BMC Health Serv Res. 2020; 20: 1109.

Impact of suspending minimum volume requirements for knee arthroplasty on hospitals in Germany: an uncontrolled before–after study

Werner de Cruppé,corresponding author1 Annette Ortwein,1 Rike Antje Kraska,2 and Max Geraedts1
Knee

Background

In 2004, the Federal Joint Committee, supreme decision-making body in German healthcare, introduced minimum volume requirements (MVRQs) as a quality instrument. Since then, MVRQs were implemented for seven hospital procedures. This study evaluates the effect of a system-wide intermission of MVRQ for total knee arthroplasty (TKA), demanding 50 annual cases per hospital.

Methods

An uncontrolled before–after study based on federal-level data including the number of hospitals performing TKA, and TKA cases from the external hospital quality assurance programme in Germany (2004–2017). Bi- and multivariate analyses based on hospital-level secondary data of TKA cases and TKA quality indicators extracted from hospital quality reports in Germany (2006–2014).

Results

The number of TKAs performed in Germany decreased by 11% after suspending the TKA-MVRQ in 2011, and rose by 13% after its reintroduction in 2015. The number of hospitals with less than 50 cases rose from 10 to 25% and their case share from 2 to 5.5% during suspension.
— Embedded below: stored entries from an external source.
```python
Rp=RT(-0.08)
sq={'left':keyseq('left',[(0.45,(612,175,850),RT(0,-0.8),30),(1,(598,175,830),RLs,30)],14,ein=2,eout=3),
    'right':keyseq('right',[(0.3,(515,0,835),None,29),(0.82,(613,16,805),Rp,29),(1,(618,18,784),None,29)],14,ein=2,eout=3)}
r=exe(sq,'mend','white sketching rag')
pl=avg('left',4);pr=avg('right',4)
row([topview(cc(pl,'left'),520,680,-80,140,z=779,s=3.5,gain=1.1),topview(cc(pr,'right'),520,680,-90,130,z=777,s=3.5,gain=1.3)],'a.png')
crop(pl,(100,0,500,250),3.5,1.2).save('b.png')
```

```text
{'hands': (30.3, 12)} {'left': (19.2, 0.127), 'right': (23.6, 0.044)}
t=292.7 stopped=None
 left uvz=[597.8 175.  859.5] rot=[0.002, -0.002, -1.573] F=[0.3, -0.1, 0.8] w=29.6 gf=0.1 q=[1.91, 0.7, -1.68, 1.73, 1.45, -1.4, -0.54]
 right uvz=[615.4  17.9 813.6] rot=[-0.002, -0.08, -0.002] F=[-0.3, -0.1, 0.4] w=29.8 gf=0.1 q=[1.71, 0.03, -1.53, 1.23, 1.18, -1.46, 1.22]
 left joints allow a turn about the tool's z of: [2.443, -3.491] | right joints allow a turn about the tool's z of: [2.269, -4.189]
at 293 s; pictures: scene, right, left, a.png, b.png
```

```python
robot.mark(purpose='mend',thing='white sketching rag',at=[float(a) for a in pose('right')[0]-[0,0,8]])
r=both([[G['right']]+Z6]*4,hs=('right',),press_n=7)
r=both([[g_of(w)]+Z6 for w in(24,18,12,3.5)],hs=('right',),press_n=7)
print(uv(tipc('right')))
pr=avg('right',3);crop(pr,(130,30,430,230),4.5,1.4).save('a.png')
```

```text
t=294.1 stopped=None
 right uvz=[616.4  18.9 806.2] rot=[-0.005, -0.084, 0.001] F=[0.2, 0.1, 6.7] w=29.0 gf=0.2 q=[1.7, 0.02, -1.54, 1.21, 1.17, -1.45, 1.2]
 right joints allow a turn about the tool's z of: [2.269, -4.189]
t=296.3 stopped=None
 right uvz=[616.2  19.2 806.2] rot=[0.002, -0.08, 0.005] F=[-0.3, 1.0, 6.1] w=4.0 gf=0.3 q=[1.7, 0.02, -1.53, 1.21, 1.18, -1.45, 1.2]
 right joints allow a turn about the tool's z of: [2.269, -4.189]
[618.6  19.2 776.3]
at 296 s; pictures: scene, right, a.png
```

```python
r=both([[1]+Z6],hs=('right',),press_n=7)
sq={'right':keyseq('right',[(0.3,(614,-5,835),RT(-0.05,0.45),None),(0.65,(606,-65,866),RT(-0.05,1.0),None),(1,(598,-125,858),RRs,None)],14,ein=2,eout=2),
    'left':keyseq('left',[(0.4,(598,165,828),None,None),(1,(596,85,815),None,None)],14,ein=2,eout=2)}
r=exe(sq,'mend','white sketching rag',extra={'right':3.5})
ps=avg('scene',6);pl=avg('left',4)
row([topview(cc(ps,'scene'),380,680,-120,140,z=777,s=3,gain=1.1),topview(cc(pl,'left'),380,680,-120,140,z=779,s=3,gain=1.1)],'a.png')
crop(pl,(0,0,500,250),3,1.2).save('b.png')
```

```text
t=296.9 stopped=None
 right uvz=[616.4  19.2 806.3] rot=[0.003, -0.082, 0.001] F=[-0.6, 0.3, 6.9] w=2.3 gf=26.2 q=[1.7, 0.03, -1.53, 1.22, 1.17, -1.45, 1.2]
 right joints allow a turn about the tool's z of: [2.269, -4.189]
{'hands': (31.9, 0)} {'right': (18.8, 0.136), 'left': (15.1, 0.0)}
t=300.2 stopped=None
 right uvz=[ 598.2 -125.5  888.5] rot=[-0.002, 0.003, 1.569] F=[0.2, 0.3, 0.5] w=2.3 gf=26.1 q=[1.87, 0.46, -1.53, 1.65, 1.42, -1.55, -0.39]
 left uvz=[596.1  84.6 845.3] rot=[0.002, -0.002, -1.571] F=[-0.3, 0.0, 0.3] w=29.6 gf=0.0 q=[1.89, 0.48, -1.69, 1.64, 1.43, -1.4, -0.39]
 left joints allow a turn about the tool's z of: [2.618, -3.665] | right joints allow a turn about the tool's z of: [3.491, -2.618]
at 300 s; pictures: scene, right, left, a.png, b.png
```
Change in hospital volume after the suspension of TKA-MVRQ was not associated with hospital size, ownership, or region. All four evaluable quality indicators increased significantly in the year after their first public reporting. Compared to hospitals meeting the TKA-MVRQ, three indicators show slight but statistically significant better quality in hospitals below the TKA-MVRQ.

Conclusions

In Germany, TKA-MVRQs seem to induce in-hospital caseload adjustments rather than foster regional inter-hospital case transfers as intended.